Denardin crê que a maior diferença de Constantine em relação a seus colegas de HQ está justamente nessa liberdade. "Um herói tem os limites bem definidos. Um anti-herói permite o que a imaginação de um escritor quiser fazer sem descaracterizá-lo", diz.
Em 2005, e depois de anos de especulação, a revista em quadrinhos "Hellblazer" se tornou o filme "Constantine". Porém, quase nada do que se sabia da HQ foi para as telas. A começar pelo próprio personagem central. Britânico, loiro e mal encarado, John Constantine foi encarnado no cinema pelo norte-americano, moreno e rosto-de-bebê Keanu Reeves. A ambientação da trama saiu das ruas sombrias de Londres para o universo pop de Los Angeles.
Apesar de inspirado no arco de histórias "Hábitos Perigosos", publicado em 1991, o roteiro do longa de Francis Lawrence pouco guardou de semelhanças com o universo original de "Hellblazer". Mesmo assim, foi sucesso de bilheteria na época.
Publicação no Brasil
"Hellblazer" foi publicado pela primeira vez no país em 1990, na revista mensal "Monstro do Pântano", em formatinho, pela editora Abril. Em 1995, a Abril lançou a publicação mensal "Vertigo", contendo histórias com John Constantine escritas por Garth Ennis. A revista, porém, só durou um ano.
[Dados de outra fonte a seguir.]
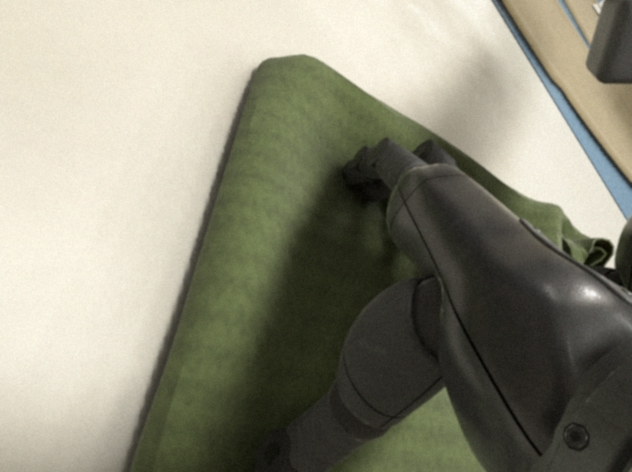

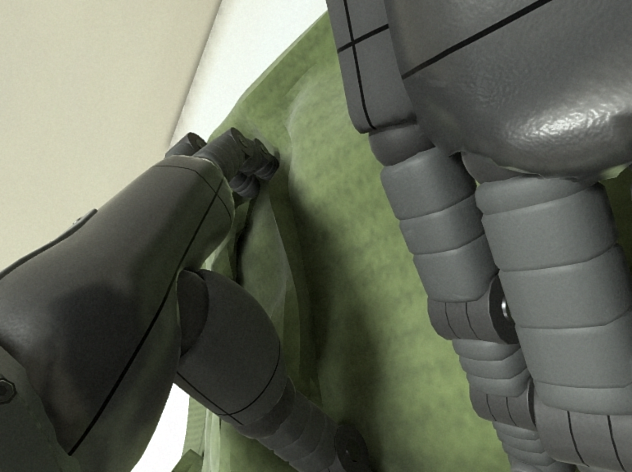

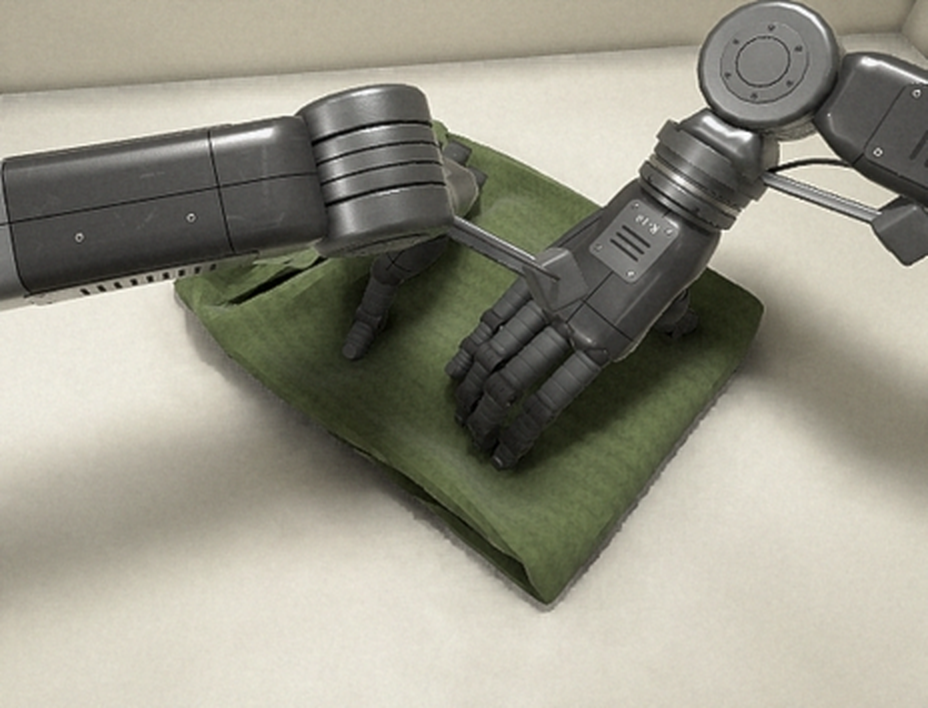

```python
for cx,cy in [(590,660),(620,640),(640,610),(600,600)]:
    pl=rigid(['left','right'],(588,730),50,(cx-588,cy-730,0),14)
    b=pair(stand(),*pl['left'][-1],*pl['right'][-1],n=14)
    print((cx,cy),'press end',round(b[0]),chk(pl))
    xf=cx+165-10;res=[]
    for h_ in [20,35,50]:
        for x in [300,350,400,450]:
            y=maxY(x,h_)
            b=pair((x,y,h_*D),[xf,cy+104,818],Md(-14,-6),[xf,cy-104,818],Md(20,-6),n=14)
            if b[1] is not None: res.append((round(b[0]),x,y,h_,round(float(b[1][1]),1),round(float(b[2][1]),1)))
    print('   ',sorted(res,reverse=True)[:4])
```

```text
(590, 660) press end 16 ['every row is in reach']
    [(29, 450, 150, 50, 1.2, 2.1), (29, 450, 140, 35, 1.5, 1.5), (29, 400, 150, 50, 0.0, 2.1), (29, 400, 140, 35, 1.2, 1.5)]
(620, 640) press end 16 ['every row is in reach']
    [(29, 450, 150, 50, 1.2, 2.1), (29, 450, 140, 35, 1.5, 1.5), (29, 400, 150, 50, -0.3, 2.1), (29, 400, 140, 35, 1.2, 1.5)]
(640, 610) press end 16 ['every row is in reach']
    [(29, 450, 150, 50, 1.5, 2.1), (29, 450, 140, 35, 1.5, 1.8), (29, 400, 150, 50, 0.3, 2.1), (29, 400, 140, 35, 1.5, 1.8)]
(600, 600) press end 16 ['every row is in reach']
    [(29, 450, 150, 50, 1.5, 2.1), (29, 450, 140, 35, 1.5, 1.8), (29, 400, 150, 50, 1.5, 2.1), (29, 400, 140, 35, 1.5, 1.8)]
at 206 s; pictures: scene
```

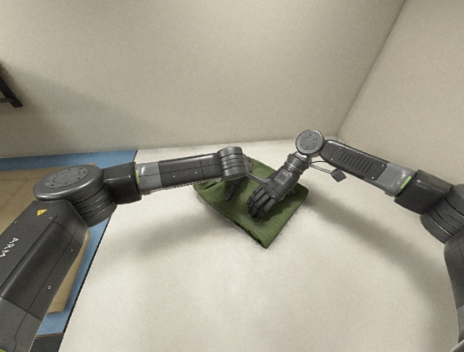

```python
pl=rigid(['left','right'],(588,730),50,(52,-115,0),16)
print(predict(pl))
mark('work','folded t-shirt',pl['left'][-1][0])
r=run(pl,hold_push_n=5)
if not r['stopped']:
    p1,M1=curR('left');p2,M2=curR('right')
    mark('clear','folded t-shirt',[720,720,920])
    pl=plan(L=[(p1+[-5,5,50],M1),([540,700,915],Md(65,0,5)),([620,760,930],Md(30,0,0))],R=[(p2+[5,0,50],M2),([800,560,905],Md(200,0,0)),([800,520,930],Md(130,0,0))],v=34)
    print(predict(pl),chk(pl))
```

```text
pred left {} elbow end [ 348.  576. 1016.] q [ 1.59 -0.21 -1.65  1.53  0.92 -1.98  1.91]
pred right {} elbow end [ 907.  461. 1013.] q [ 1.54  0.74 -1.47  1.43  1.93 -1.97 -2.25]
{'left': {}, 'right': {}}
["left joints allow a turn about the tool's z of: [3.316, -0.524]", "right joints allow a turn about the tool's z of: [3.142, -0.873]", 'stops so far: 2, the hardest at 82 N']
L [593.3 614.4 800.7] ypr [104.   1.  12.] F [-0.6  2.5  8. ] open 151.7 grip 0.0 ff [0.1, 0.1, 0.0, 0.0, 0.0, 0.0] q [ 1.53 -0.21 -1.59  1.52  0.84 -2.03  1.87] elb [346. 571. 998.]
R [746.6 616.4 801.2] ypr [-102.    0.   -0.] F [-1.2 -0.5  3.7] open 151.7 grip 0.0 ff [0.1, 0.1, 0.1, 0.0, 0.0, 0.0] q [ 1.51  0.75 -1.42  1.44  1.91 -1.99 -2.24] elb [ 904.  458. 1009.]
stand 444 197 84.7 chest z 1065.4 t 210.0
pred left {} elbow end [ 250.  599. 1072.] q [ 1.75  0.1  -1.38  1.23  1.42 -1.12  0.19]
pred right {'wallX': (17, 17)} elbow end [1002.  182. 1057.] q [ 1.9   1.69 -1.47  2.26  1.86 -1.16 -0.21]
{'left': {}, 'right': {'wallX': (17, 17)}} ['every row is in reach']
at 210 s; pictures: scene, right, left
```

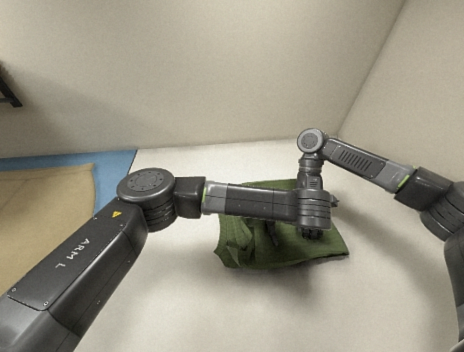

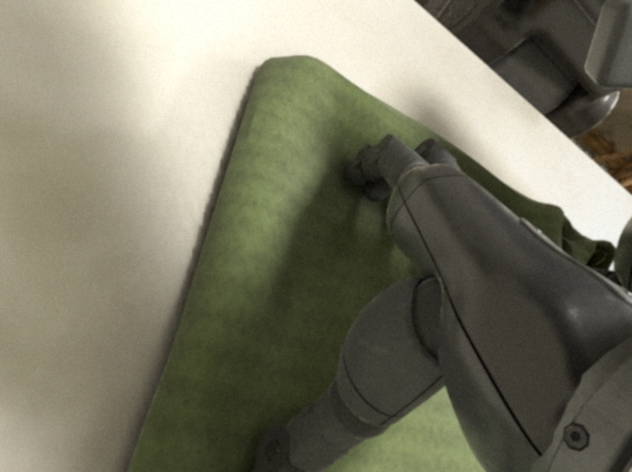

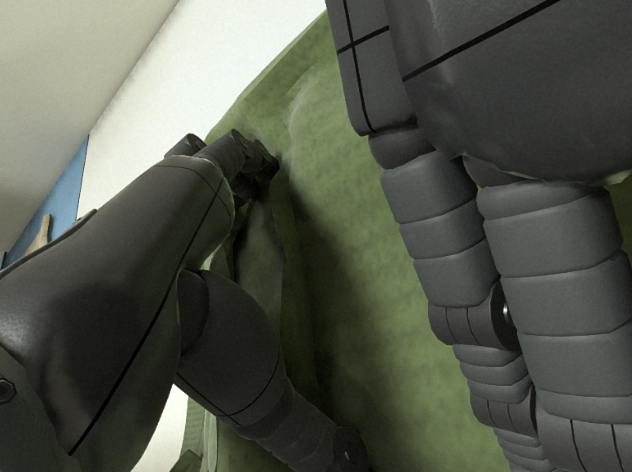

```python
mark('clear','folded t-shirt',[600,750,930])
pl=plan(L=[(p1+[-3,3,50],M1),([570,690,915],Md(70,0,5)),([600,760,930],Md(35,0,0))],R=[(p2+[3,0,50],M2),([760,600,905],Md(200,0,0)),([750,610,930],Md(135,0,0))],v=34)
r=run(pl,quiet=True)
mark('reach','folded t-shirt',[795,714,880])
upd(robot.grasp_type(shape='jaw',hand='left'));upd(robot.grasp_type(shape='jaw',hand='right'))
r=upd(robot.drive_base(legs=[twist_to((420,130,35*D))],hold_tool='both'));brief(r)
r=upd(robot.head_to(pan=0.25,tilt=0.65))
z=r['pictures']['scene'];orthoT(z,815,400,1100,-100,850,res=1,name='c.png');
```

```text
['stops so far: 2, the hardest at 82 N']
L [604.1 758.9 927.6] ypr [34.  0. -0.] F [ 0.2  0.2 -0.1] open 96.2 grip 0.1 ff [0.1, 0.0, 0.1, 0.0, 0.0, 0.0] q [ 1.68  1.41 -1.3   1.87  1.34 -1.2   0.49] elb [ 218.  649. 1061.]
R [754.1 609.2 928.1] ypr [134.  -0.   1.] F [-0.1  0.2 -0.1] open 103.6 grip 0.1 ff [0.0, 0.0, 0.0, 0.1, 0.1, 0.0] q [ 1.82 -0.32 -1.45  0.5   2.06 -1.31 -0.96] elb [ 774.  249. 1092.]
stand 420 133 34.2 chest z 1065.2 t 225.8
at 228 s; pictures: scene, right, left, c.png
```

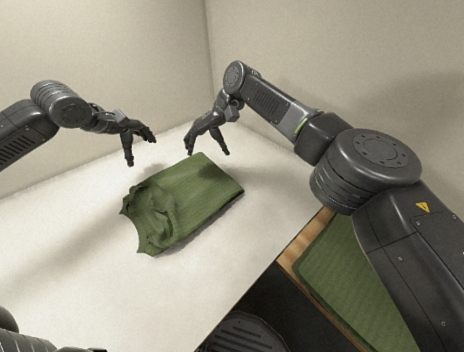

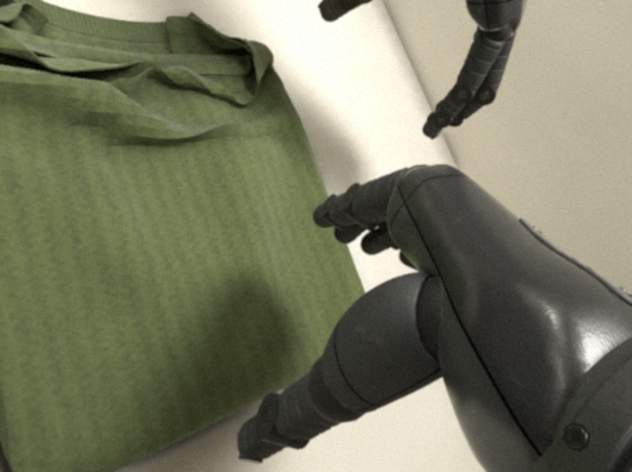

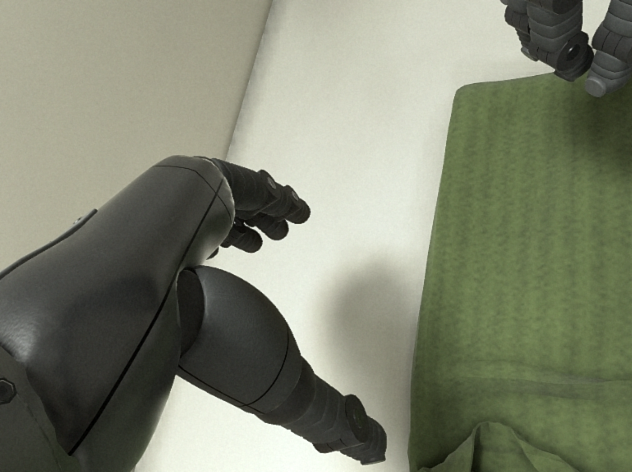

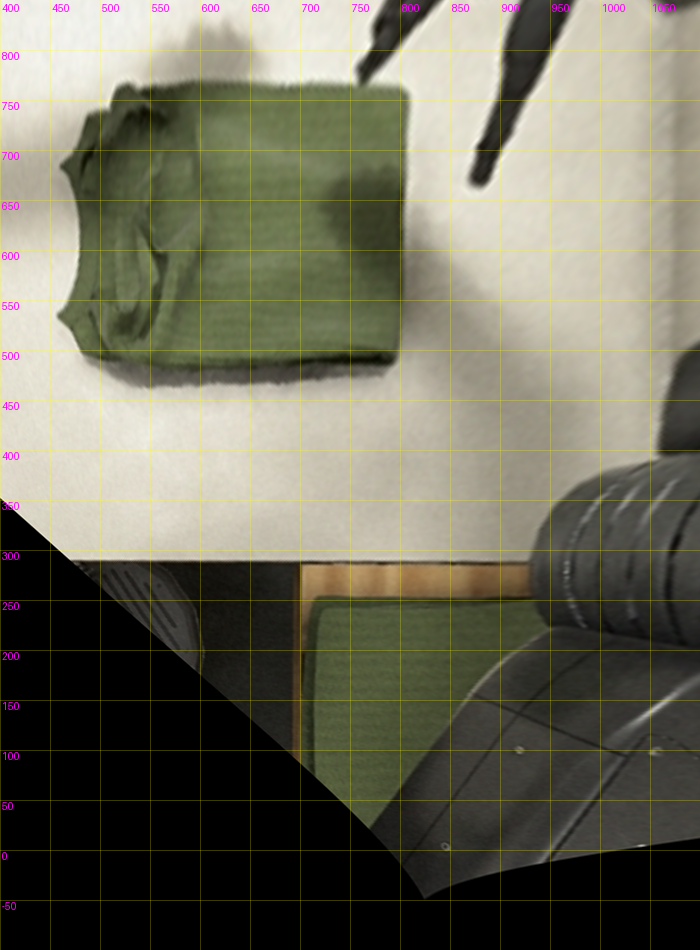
Em 1997, as HQs do bruxo inglês migraram para a editora Metal Pesado, que as publicaram de forma bastante irregular, até a Brainstore assumi-las em 2000. A Pixel editou a série no final da década passada, em diversos álbuns especiais. Atualmente, "Hellblazer" sai pela Panini em histórias mensais e encadernados esporádicos.